If you've loitered around this blog for any time and you're still here, you're probably aware I talk about food a fair bit and even throw in the odd recipe.
There's a few reasons for this, a little to do with wanting to share how easy and wonderful proper food can be, but mostly because cooking is one of my favourite things to do - I mean it's creative, it's making something, it's losing yourself in a task, it's showing people you love them and it's as endlessly exciting as world culture itself.
There's so much story in food where the recipe came from, your own experiences that wrap around it and the ingredients too - along with where it came from, how it was introduced and what context it once had.
I love this Gladwell article on coffee for that reason and I'm a fierce champion of bread in these low GI, post Atkins times (if I may, carbs are essential, it's only personal greed that makes them bad, there's nothing more satisfying that simple, well make bread, nothing filled with so much history and ritual).
Then, in a wierd confluence of seperate threads, my thoughts have returned to the sausage. Partly to do with the call to return to proper blogging, the nostalgia for the Meat Bracket that signifies that golden age, along with the fight for the sausage, but also thoughts about Marcus, the sausage champion and his heroic walk.
Any way, there are two types of sausage in my book. The great sausage that is made with quality ingredients, is probably bought from an independent butcher or a small firm that has got distribution in a large supermarket, and the mass produced, big brand or own label rubbish that is made of all meat that is only called meat thanks to dubious legal tapdancing.
The former is made with craft, care and attention, the other isn't. Trust me, you can taste the difference.
Just look at this commercial for Richmond Sausages (mass produced rubbish). Dwell for just a second on the horrific theme of nostalgic home cooked food, a generic space any food brand could fiddle with, and hopefully with a fresh point of view rather than thus dross, but lo, tear your attention away from the strategy (that was artfully proved by TGI and other wonderful data I'm sure) and just look at the sausages themselves. Perfect, each exactly the same size, with an unearthly pink hue that makes each identikit sausage look like a sunburned penis cloned from a cavalier nude sunbather. Horrific, processed rubbish. An insult to the amazing good stuff that's out there...

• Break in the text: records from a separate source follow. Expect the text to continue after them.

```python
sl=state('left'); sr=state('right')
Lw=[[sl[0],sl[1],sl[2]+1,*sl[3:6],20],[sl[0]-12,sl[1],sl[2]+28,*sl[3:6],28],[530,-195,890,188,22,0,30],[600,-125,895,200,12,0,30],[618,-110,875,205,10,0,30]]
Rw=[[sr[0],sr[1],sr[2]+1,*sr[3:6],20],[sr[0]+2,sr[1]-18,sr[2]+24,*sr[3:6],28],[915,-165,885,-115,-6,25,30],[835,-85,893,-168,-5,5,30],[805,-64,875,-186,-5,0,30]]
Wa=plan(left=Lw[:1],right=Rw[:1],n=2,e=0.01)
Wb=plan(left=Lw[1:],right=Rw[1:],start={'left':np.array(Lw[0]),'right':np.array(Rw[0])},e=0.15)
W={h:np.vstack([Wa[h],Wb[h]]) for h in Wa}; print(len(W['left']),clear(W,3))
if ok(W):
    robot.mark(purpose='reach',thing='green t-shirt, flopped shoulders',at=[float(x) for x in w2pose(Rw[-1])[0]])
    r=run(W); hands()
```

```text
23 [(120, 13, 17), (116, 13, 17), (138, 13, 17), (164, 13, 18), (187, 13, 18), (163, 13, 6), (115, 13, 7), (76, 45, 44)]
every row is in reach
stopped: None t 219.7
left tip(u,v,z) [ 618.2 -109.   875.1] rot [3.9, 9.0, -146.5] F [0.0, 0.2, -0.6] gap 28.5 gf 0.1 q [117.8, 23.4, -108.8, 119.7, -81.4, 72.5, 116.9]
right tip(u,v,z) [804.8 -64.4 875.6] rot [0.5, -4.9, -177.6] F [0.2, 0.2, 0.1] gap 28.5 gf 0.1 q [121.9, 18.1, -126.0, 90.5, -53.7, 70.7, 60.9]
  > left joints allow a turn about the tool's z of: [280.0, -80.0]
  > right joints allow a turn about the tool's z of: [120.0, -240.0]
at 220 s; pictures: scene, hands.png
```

There's is just too much variety to pick a favourite - the Germans, the Polish, Spanish and the French have amaxing examples of smoked, cured and even just normal varieties. I love chorizo in stews, a Cassoulet can never be acceptable without good Toulouse sausages and the Italians produce sausages with a course texture that electrify pasta in a way no others can.

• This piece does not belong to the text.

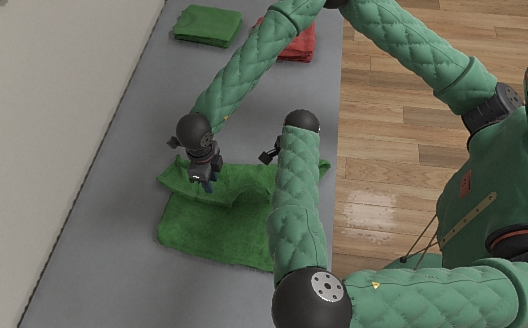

MY favourite happens to the ones my local butcher makes. Big juicy cumberland ones, the epitome of British sausageness. They are amazing when:
You roast them at around 170 degress for 25 minutes and put them in between two slices soft, lovingly buttered bread, with piles of onions fried slowly so they caramelise, making them outrageously sweet, with lashings of Dijon mustard cutting through that sweetness and complementing the juicy meat.
Or when you roughly peel and chop enough carrots, potatoes and sweet potato to feed you and yours well, along with a head of garlic, putting them in a casserole dish, pouring in enough hot chicken stock to nearly cover the veg, with the lid on for 40 minutes at 180 degrees, then taking the lid off, covering the veg with sausages and putting back in the oven for another half hour (or until the sausages are sizzling and nicely brown) serving with good crusty bread
Or when they're roasted on a bed of red onions, which, once the sausages are cooked, gets mixed with a bit of flour and some great quality chicken stock to make an incredible gravy (and is perfect with a dash of balsamic vinegar) - and a pile of creamy mashed potato, made with lots of butter and hot milk, or even mixed with cooked cabbage to make colcanon.
Or cooked on a barbeque, with the grill high so they cook through, served in floury buns with the humbly fantastic Heinz ketchup.
And then there's chorizo, the king of cured sausage.
Incredible just eaten as it is of course, turns a chicken sandwich into a feast, especially with good mayonnaise (and make it yourself, it's so easy and a different planet to what you can buy in a jar -
I use Nigel Slater's. It rarely fails me.
large free-range egg yolks - 2
olive oil - at least 300ml
half a lemon
But gently fry it and it will transform and tin of tomato soup, a bowl of pasta with a tomato based sauce, a risotto of you fry it with the onions at the beginning.
Ladies and gentlemen, the sausage. My God I love it it.